Characterizing the viral factors and host determinants that control Dengue virus infection and pathogenesis

Abstract

Background – Dengue virus is a mosquito-borne flavivirus that is the causative agent for dengue fever, which progresses to dengue shock syndrome in many patients. It is estimated that around 390 million dengue infections occur worldwide annually. But the molecular mechanisms governing the adaptation to the dual hosts and the disease progression from mild to severe form are not fully understood. Virus infection and pathogenesis are determined by both viral and host factors, and a better understanding of these determinants is important in the development of therapeutics and better disease management.

To decipher the role of viral miRNAs in dengue-induced pathogenesis.

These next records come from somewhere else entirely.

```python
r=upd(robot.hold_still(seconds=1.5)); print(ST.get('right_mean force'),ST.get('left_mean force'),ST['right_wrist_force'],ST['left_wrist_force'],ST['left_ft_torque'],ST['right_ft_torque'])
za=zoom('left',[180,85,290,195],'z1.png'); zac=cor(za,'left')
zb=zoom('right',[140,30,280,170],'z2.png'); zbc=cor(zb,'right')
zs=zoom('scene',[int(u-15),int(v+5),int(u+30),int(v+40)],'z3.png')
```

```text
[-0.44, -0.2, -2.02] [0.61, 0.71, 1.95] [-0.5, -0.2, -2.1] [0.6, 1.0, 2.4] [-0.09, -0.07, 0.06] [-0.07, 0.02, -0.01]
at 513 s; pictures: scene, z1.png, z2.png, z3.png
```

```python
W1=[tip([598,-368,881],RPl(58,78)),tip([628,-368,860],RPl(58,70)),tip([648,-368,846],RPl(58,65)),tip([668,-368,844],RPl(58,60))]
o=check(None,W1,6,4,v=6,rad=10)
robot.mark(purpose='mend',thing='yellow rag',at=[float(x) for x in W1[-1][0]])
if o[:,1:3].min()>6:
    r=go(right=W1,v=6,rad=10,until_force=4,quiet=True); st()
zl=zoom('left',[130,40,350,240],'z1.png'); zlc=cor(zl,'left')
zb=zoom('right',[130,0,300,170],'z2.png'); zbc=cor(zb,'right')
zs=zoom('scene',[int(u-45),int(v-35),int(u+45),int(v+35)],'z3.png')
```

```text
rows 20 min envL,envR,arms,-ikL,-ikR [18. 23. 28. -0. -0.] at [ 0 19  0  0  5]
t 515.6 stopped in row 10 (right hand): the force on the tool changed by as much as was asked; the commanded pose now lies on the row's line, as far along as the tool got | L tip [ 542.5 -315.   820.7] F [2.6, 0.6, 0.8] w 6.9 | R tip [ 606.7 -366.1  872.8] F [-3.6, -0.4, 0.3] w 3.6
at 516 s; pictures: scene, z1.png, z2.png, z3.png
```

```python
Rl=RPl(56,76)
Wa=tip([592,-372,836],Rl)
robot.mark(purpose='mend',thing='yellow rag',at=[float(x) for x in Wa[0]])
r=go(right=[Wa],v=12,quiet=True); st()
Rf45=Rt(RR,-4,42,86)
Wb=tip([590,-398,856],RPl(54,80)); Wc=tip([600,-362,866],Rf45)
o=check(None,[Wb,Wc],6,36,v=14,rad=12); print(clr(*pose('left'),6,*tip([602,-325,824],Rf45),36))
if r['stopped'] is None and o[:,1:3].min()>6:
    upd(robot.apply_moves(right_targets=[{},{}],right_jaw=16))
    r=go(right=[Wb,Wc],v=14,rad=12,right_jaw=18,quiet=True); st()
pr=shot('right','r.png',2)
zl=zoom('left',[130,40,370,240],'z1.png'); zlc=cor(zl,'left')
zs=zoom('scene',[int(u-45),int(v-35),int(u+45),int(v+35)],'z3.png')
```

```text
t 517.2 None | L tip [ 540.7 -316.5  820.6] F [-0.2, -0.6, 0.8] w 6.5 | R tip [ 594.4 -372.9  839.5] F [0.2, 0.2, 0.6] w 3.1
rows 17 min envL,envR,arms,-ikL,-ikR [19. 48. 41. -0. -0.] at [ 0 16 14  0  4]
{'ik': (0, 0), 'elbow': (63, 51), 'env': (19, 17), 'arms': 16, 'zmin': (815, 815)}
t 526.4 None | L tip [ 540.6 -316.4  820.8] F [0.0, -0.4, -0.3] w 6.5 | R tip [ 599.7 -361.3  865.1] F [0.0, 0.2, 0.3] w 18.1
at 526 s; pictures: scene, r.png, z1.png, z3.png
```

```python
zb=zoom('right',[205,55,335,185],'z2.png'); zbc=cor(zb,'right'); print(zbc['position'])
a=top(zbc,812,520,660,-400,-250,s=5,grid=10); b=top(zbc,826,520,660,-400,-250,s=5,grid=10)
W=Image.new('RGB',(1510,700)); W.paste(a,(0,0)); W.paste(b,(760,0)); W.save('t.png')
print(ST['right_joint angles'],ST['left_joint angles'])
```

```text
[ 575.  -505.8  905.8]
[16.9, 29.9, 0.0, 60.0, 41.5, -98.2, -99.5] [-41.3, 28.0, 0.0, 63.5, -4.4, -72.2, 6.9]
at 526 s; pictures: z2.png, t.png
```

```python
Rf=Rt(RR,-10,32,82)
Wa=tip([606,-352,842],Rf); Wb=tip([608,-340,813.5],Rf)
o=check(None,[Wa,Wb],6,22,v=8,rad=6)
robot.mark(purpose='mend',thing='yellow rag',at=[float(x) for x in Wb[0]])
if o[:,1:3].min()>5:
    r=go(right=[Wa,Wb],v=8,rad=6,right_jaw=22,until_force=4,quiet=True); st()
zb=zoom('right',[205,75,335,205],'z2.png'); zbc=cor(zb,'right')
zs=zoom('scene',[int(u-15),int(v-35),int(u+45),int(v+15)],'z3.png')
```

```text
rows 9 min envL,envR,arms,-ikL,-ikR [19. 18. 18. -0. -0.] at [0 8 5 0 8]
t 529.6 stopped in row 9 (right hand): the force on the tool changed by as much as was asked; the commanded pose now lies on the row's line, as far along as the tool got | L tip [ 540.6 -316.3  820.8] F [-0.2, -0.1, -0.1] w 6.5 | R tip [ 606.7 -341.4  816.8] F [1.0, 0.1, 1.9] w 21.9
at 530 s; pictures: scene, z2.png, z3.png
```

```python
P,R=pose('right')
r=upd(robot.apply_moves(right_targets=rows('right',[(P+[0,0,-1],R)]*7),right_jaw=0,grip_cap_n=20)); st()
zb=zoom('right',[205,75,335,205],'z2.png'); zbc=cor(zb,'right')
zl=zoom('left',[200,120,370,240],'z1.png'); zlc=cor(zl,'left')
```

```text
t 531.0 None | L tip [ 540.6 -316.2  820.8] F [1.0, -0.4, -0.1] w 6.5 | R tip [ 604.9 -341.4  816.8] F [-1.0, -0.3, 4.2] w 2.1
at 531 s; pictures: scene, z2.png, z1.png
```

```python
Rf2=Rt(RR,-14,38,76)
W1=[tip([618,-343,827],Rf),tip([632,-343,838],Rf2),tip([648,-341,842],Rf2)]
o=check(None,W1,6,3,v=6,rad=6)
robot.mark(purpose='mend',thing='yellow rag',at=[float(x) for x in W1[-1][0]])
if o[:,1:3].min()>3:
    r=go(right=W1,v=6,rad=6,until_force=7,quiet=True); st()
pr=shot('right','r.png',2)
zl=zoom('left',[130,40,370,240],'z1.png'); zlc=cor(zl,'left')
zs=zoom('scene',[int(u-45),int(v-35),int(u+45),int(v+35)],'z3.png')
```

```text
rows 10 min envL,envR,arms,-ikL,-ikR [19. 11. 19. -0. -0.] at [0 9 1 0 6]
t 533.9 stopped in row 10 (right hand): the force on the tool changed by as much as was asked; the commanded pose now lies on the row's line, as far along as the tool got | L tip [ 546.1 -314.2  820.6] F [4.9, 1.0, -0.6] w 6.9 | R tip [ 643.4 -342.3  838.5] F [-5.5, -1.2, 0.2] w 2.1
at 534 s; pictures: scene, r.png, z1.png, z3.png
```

Dengue virus 3’UTR is highly structured. It has two pseudoknots (PK), PK1 and PK2, which are duplicated structures. It has also been shown that the Dengue Virus UTRs are known to produce small miRNAs called V miRs (Viral miRNAs). The production site of one such miRNA, V miR 5, was found to be in the PK1 structure using mutational studies. Viral miRNAs such as VmiR 5 and VmiR 6 were also found to be enriched in the exosomes (extracellular vesicles) secreted by the infected cells, by which they may play a role in disease pathogenesis. Further, we showed that the production of these VmiRs is dependent on host XRN1 and Dicer proteins, and they are actively loaded into the Ago2-RISC complex. These results indicate a novel mechanism by which the virus produces miRNAs, which could suppress host immune response and contribute to virus pathogenesis.

To identify the role of RNA binding proteins in dengue virus life cycle and pathogenesis.

Dengue virus genome is flanked by 5’UTR (95nt) and 3’UTR (450nt-600nt). During the life cycle, these UTRs are known to interact with various host proteins and miRNAs. We investigated the role of these RBPs in the Detergent-resistant membranes (DRMs) in which the virus replicates upon infection. DRMs were isolated using sub-cellular fractionation followed by mass-spectrometry, which led to the identification of important RNA binding protein Human Antigen R (HuR) in the replication complex. Using in-vitro and ex-vivo assays, it was identified that the HuR protein has a binding site at the Dengue 3’UTR. HuR was further found to play a negative role in Dengue virus replication using silencing and CRISPR knock down studies. In-silico analysis showed that the binding site of HuR and PTB protein were overlapping at Dengue 3’UTR, and UV crosslinking competition assays showed that PTB (positive regulator of virus life cycle) can compete out HuR (negative regulator). The interplay between these proteins thereby regulates the virus's life cycle. Interestingly, HuR was also found to play a positive role in cap-independent translation at a later stage in the virus life cycle. Overall, our results indicated that HuR is a key player in the virus life cycle and virus-induced pathogenesis.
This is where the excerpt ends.